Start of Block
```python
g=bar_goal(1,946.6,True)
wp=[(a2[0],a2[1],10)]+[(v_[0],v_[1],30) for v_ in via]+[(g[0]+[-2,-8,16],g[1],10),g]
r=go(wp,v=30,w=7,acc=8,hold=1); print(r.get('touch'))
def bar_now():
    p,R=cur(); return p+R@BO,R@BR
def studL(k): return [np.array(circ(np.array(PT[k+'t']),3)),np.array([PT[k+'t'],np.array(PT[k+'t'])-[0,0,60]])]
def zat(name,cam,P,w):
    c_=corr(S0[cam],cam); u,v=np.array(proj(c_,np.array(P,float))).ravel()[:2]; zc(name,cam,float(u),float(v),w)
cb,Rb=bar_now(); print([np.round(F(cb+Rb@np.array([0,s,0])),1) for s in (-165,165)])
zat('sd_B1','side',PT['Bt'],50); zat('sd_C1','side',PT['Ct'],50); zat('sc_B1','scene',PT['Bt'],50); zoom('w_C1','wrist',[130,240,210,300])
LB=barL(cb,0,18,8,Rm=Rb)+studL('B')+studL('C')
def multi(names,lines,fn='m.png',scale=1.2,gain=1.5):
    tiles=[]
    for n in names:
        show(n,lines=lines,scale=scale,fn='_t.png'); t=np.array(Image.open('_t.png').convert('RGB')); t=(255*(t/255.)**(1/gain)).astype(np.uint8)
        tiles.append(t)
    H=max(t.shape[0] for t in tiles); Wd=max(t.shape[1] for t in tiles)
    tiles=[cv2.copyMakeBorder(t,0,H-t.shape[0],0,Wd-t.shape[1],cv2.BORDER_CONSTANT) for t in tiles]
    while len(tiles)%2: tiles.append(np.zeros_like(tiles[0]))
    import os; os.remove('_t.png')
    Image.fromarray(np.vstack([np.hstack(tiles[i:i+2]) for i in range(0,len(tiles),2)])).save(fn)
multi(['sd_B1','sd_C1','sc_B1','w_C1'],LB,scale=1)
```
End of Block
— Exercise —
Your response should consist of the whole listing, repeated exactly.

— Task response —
```python
g=bar_goal(1,946.6,True)
wp=[(a2[0],a2[1],10)]+[(v_[0],v_[1],30) for v_ in via]+[(g[0]+[-2,-8,16],g[1],10),g]
r=go(wp,v=30,w=7,acc=8,hold=1); print(r.get('touch'))
def bar_now():
    p,R=cur(); return p+R@BO,R@BR
def studL(k): return [np.array(circ(np.array(PT[k+'t']),3)),np.array([PT[k+'t'],np.array(PT[k+'t'])-[0,0,60]])]
def zat(name,cam,P,w):
    c_=corr(S0[cam],cam); u,v=np.array(proj(c_,np.array(P,float))).ravel()[:2]; zc(name,cam,float(u),float(v),w)
cb,Rb=bar_now(); print([np.round(F(cb+Rb@np.array([0,s,0])),1) for s in (-165,165)])
zat('sd_B1','side',PT['Bt'],50); zat('sd_C1','side',PT['Ct'],50); zat('sc_B1','scene',PT['Bt'],50); zoom('w_C1','wrist',[130,240,210,300])
LB=barL(cb,0,18,8,Rm=Rb)+studL('B')+studL('C')
def multi(names,lines,fn='m.png',scale=1.2,gain=1.5):
    tiles=[]
    for n in names:
        show(n,lines=lines,scale=scale,fn='_t.png'); t=np.array(Image.open('_t.png').convert('RGB')); t=(255*(t/255.)**(1/gain)).astype(np.uint8)
        tiles.append(t)
    H=max(t.shape[0] for t in tiles); Wd=max(t.shape[1] for t in tiles)
    tiles=[cv2.copyMakeBorder(t,0,H-t.shape[0],0,Wd-t.shape[1],cv2.BORDER_CONSTANT) for t in tiles]
    while len(tiles)%2: tiles.append(np.zeros_like(tiles[0]))
    import os; os.remove('_t.png')
    Image.fromarray(np.vstack([np.hstack(tiles[i:i+2]) for i in range(0,len(tiles),2)])).save(fn)
multi(['sd_B1','sd_C1','sc_B1','w_C1'],LB,scale=1)
```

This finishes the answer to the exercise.